Canonic (church) law in the Roman Catholic church states that it is the Bishop who appoints a parish priest and certainly not ‘the will of the people’. Hence the rise of often troublesome situations.
Bagni di Lucca suffered one recently in its parish when the newly appointed vicar was accused by his parishioners of favouring radical religious opinions (e.g. ecumenical services with other religions, advanced views on gender etc.). For the somewhat conservative Bagni church goers this was all too much and they complained to the Bishop of Lucca.
The situation was further complicated by the new appointee accusing the former parish priest of interfering in his parochial affairs despite the fact that the previous incumbent was now officiating at a church over thirty miles away. It’s true to say that the former parish priest was very popular and was particularly dexterous in organizing youth and music activities. His ex-parishioners were sorely disappointed at Don R’s departure but he made occasional return trips to meet them.
The difficult event made its way to the newspapers and the local TV station NoiTv; it was only the intervention at Bagni of the bishop of Lucca which has obtained a workable solution to the parishioners’ stand-off. After all, locals still love a church wedding and for a new-born not to be christened would be anathema.

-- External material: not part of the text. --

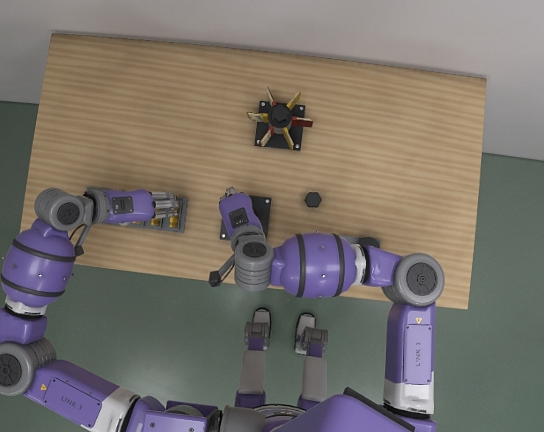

A rather clearer and certainly more intolerable situation occurred when a parish priest from North of the Appennines was found in delicto flagrante with an underage girl in his car. He was relieved of his duties and escaped to a relative’s house in a village near to Bagni. Everyone thought that the priest should be immediately arrested and put on trial for abusing minors (indeed, parents withdrew their children from the local school for fear of this ecclesiastical predator) but this did not happen for months until, recently he was brought to justice and given a long prison sentence.
An incredible situation regarding unpopular and troublesome priests occurred back in 1967 in a village we passed on our recent peregrinations in the mountain regions of the Veneto. Called the Schism of Montaner it led the entire population to renounce their Roman Catholicism and espouse the Greek orthodox religion.

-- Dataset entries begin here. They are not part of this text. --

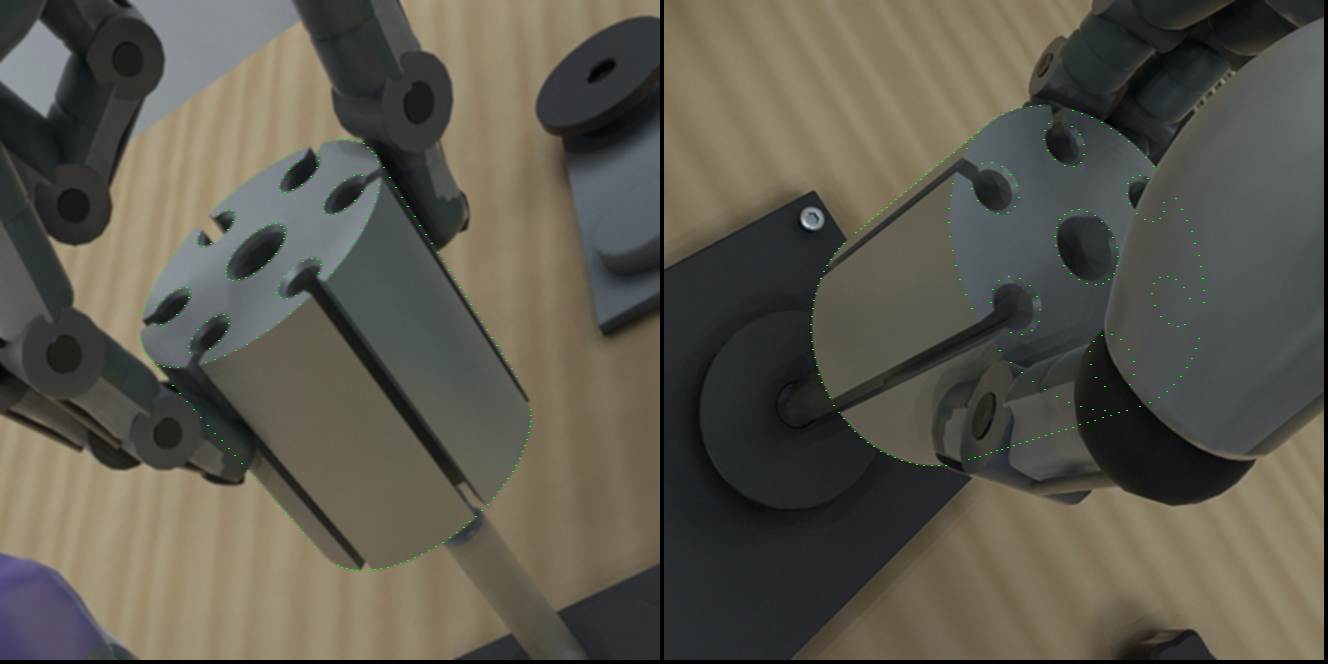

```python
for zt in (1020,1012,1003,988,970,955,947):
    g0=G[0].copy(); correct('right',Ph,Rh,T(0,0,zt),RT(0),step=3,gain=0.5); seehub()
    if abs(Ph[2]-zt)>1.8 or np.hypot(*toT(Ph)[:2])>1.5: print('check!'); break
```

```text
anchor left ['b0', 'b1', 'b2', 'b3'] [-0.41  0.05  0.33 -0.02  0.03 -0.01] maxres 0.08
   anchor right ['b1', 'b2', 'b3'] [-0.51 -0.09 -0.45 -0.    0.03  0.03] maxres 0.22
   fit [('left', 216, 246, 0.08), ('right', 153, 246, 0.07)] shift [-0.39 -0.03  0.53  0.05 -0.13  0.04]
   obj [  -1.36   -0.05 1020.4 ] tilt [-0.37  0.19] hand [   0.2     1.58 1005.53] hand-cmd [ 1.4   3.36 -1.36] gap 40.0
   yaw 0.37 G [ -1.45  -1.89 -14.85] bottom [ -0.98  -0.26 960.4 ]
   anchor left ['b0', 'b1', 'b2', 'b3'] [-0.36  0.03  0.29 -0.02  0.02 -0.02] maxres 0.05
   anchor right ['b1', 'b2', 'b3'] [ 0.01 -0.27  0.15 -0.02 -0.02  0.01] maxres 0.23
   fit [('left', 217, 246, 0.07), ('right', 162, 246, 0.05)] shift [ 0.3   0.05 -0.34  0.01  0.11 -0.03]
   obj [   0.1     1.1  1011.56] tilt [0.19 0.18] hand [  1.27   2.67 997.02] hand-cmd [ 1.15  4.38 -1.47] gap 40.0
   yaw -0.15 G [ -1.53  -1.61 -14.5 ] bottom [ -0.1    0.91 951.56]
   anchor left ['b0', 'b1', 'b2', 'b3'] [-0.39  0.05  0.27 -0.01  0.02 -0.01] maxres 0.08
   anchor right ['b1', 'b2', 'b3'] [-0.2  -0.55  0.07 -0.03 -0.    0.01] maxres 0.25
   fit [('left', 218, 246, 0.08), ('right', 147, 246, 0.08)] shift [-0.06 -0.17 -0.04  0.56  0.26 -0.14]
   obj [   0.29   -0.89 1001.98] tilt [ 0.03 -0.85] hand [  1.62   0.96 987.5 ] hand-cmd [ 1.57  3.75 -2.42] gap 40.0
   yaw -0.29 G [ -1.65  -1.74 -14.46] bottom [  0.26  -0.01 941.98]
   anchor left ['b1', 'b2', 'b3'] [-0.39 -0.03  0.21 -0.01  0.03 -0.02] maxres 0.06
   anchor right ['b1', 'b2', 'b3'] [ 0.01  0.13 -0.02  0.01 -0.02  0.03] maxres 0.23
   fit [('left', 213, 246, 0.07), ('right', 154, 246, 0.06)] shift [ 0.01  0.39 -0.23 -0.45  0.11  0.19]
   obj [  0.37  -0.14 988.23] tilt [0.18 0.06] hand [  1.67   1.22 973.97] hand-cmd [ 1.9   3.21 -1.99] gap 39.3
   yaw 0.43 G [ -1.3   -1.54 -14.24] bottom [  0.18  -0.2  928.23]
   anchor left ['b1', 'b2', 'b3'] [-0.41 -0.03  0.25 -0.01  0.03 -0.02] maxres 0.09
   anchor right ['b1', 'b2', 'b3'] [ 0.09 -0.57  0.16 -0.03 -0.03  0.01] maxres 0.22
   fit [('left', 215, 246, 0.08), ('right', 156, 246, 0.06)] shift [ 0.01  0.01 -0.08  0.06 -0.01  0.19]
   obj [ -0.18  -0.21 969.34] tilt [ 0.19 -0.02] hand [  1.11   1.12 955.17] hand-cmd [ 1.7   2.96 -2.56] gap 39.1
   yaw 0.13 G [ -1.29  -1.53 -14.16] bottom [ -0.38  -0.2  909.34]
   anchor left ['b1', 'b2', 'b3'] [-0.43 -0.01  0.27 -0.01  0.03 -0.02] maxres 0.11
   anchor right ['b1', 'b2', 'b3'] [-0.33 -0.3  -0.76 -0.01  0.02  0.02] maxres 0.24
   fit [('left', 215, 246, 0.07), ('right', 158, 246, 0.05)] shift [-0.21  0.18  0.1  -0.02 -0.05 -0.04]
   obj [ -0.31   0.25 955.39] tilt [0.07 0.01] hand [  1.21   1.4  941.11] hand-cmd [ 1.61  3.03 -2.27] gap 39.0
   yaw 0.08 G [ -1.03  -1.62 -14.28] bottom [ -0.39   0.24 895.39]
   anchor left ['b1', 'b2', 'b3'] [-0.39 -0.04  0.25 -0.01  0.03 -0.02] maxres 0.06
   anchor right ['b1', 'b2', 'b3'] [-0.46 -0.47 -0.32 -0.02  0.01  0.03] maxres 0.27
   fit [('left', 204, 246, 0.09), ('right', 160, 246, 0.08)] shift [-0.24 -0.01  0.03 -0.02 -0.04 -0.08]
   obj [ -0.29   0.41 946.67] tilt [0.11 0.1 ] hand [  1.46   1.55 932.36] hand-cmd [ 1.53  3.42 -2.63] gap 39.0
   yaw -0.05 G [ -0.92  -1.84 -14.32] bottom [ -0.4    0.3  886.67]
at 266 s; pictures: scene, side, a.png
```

How did all this happen? In 1967 Don Giuseppe Fae’, a very popular priest who had led the partisans against the nazi-fascists during WW2 and who was considered a saint by many, died.

Everyone thought he would be succeeded by his helper and vice-vicar but the bishop (who would later be appointed one of the Church’s shortest lived pope, John Paul I) thought otherwise and appointed a less than popular candidate. The locals were outraged: they barricaded the new priest in his vicarage, there was talk of an armed insurrection and eventually the Bishop turned up, protected by a bevy of carabinieri. The bishop’s answer to the problem was short and sharp: he withdrew the consecrated hosts placed on the parish church’s altar and forbade all priests to celebrate Holy Mass or to administer the sacraments until the Montaner parishioners accepted the new vicar.

The parishioners’ answer was to renounce their Catholic faith. Thanks to a lady who was herself of Greek orthodox persuasion an orthodox priest was invited to the village and converted all the inhabitants to a religion which, ironically, had itself been the product of a schism, this time some hundreds of years previously.

Regrettably, the orthodox priest and his acolytes proved to be less than orthodox in their behaviour and there were instances of drug-dealings and mass sex orgies. Other variants of orthodoxy were tried out: Nubian, Assyrian and even Nestorian. Eventually, a less unorthodox orthodox priest was appointed and the Montaner parishioners returned to a less sinful path. An orthodox monastery was founded which still continues to the present day; indeed a foundation stone for a new cloister was inaugurated in 2018.
We did not have time to investigate the monastery in further detail but looked sadly upon the remains of the original orthodox church which was burnt down, due a short circuit, almost ten years ago.
I was, however, informed that several inhabitants had returned to their Catholic faith and that the previous troubles were just a dim memory. I think part of the reason for this is that religion plays a rather less important part in Italians’ lives than it used to at the time of the scism fifty years ago.
It’s all a bit sad, anyway. There was a time when ‘vox populi ‘ was indeed ‘vox Dei’ but today, with increasing secularism aided by paedophilia scandals in the Church, collapse of recruitment for priests, nuns and monks and the decline of religious axioms had meant that it would be difficult to have entire communities change their other-wordly directions just because they were afflicted by the imposition of a troublesome priest within their parochial boundaries.